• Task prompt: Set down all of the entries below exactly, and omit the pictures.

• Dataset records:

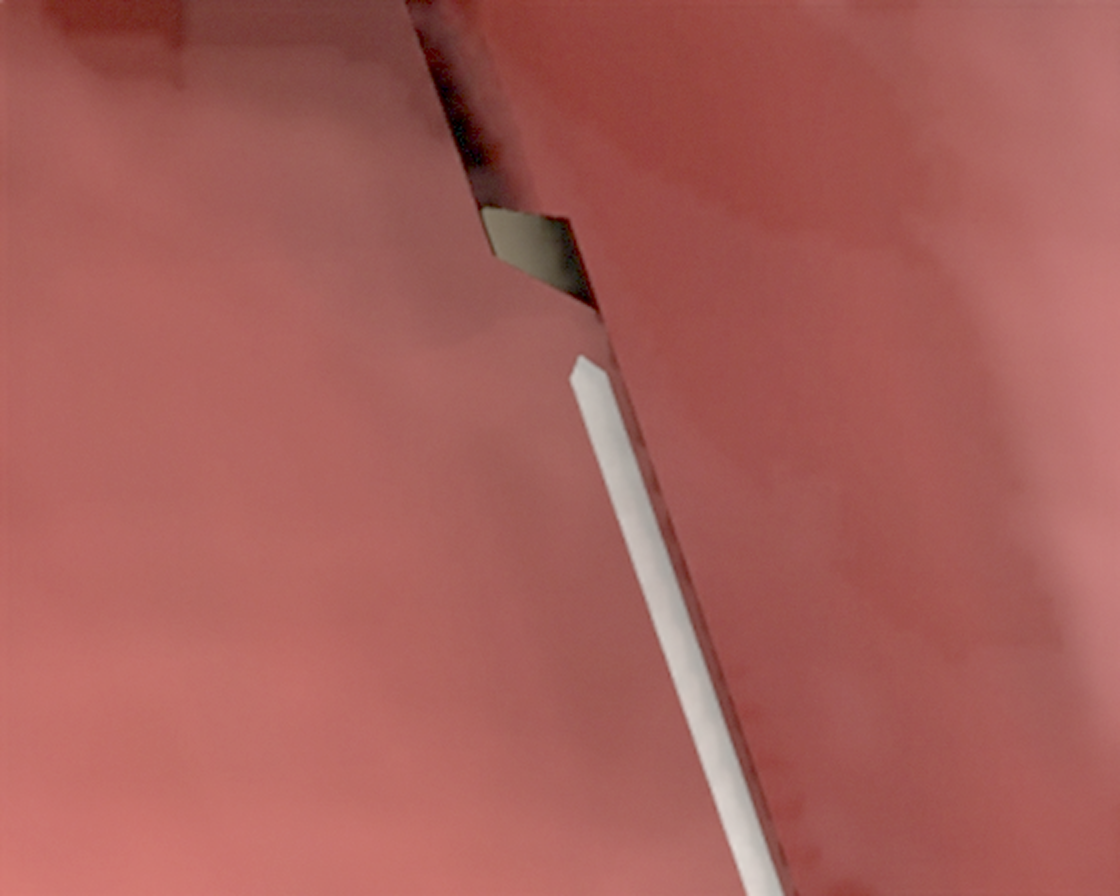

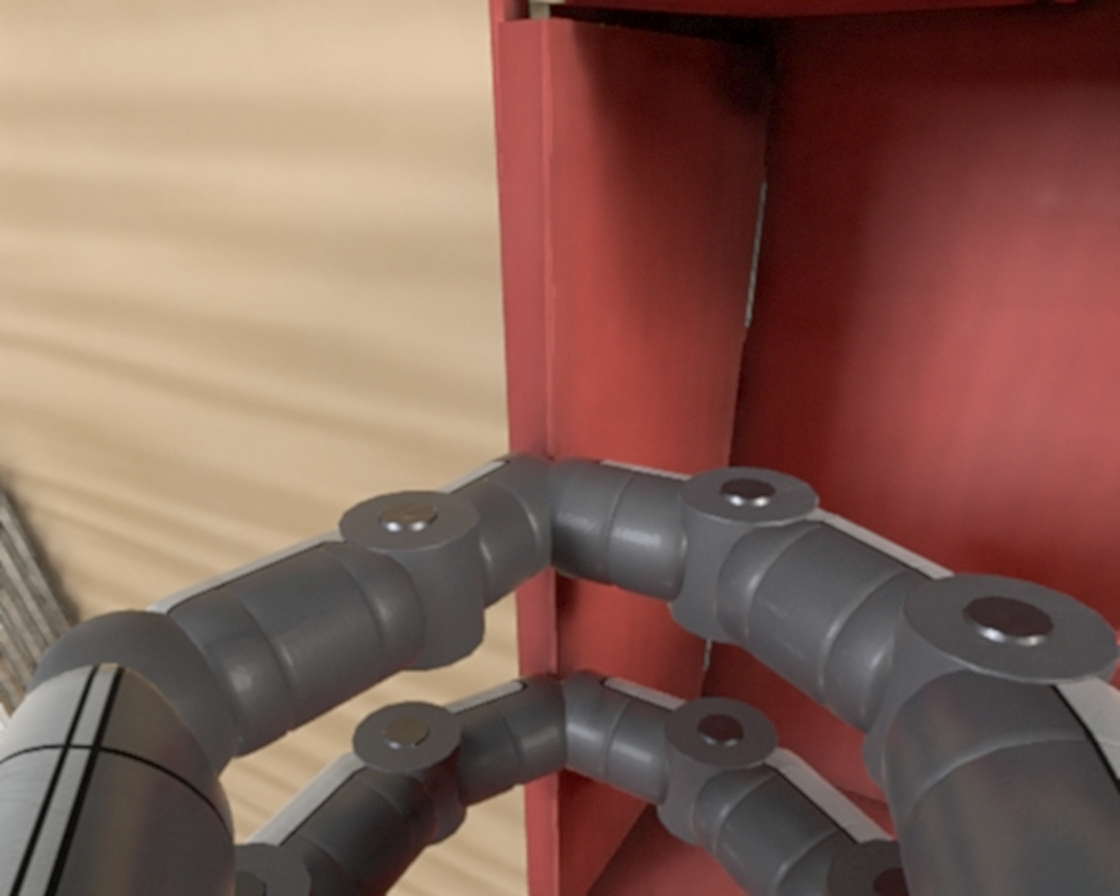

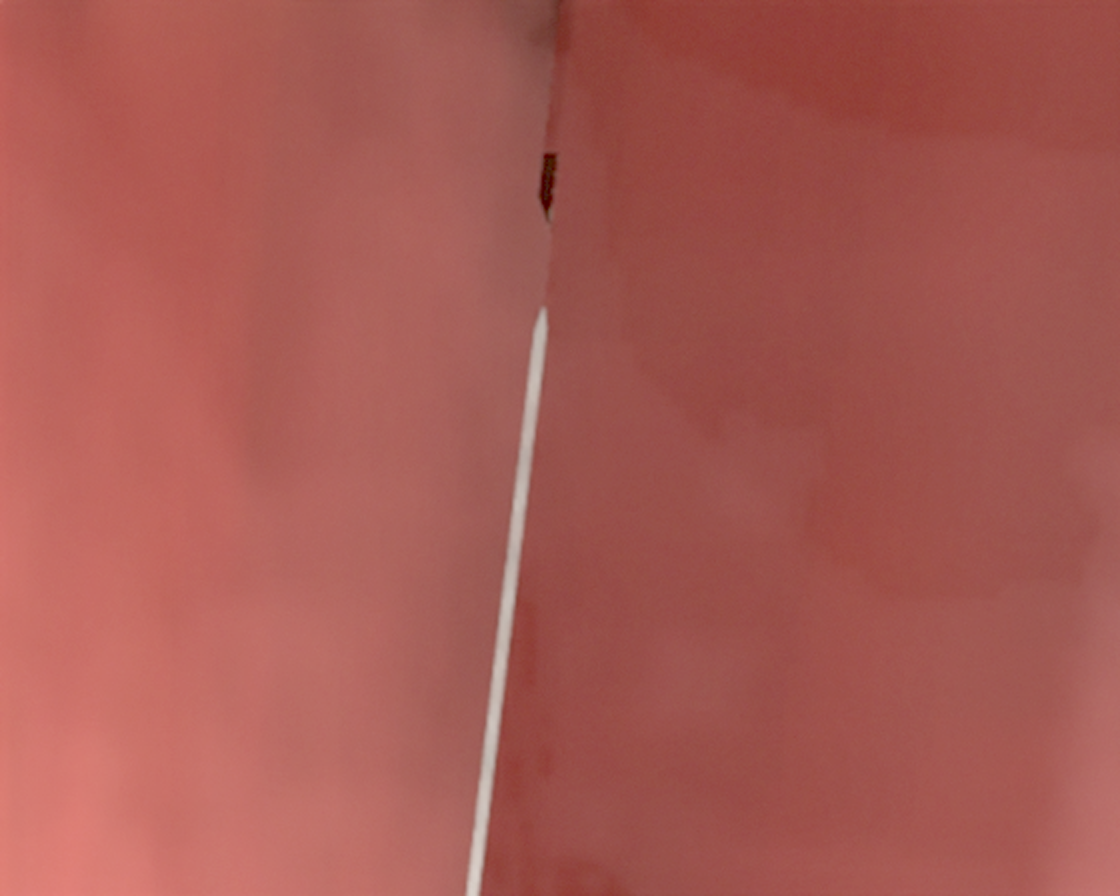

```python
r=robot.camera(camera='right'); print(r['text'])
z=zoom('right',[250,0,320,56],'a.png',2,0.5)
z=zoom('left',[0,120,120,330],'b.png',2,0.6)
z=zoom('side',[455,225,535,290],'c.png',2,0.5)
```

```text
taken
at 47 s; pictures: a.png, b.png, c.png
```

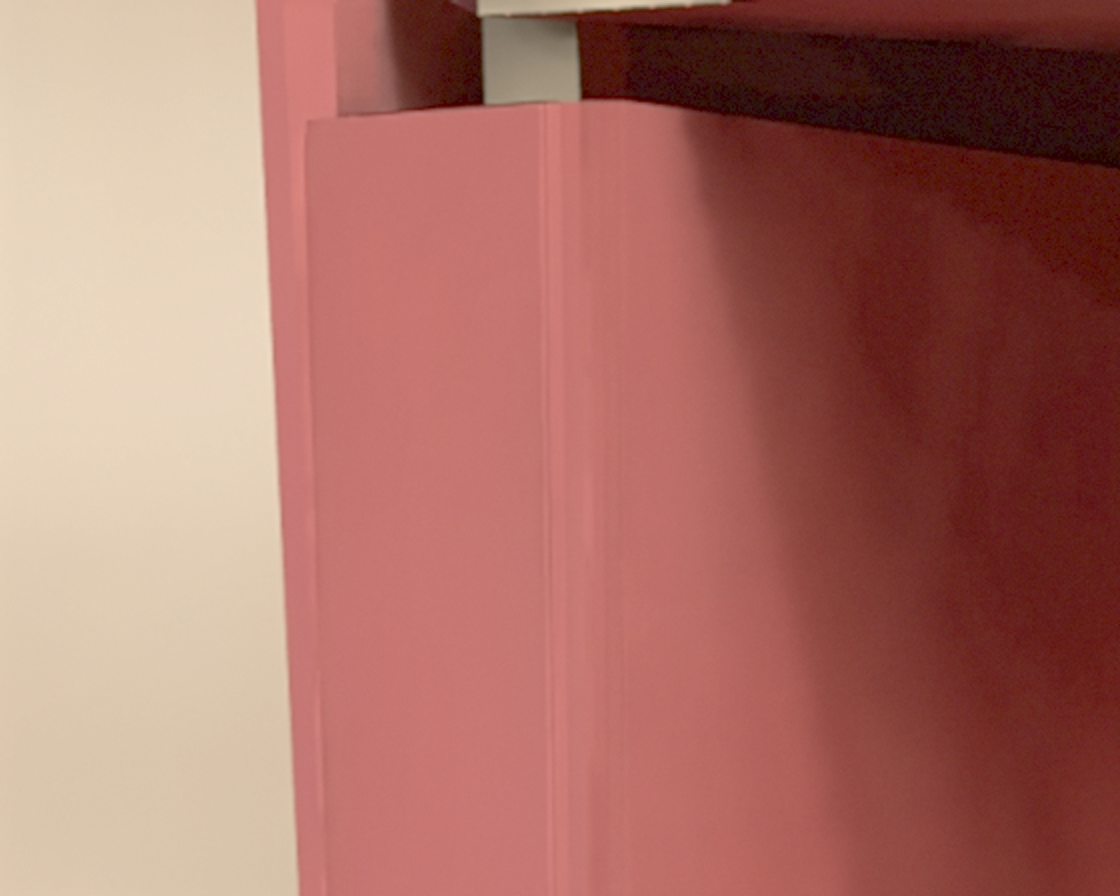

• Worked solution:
```python
r=robot.camera(camera='right'); print(r['text'])
z=zoom('right',[250,0,320,56],'a.png',2,0.5)
z=zoom('left',[0,120,120,330],'b.png',2,0.6)
z=zoom('side',[455,225,535,290],'c.png',2,0.5)
```

```text
taken
at 47 s; pictures: a.png, b.png, c.png
```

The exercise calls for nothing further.